The current quarter may be an improvement over the first quarter, but iHeartMedia doesn’t expect much improvement over 2023. Thursday’s guidance for Q2 revenue as “approximately flat” compared to the prior-year quarter’s revenue of $920 million was slightly below analysts’ consensus of $935 million, according to Zacks Equity Research. April revenue is expected to be down 0.4%, Bressler said, and the multi-platform group’s gross revenue is expected to be down “mid-single digits” in the second quarter.
iHeartMedia shares dropped to $1.38 on Thursday, bringing their year-to-date loss to 48.3%. Thursday’s closing price was 70.8% below the stock’s 52-week high of $4.73 established on July 31, 2023.
Another blemish was the first quarter’s free cash flow (FCF) was negative $88 million, although it was improvement from negative $133 million in the prior-year quarter. First-quarter FCF did not include the $101 million iHeartMedia received from the sale of BMI to New Mountain Capital in February.

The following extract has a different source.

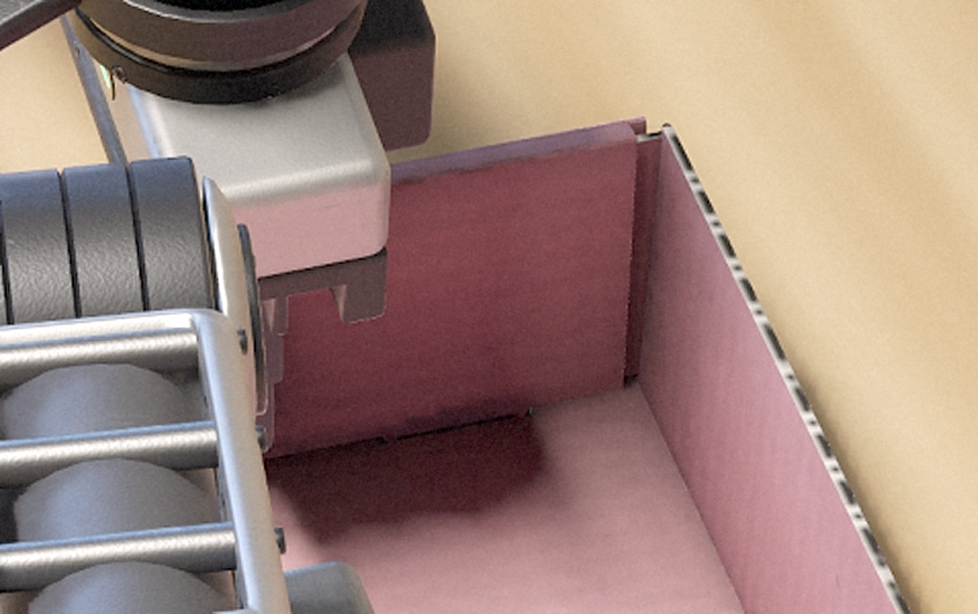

Total revenue of $799 million was down 1.5% from the prior-year period. The multi-platform group, which includes iHeartMedia’s broadcast radio networks and events business, suffered the biggest declines: revenue fell 6.7% to $493 million and adjusted EBITDA dropped 11% to $77 million.
Led by growth in podcasts, digital audio group revenue rose 7.0% to $239 million and adjusted EBITDA jumped 25.9% to $68.1 million. In the audio and media services division, revenue improved 12.7% to $69.2 million and adjusted EBITDA soared 54.4% to $23.7 million.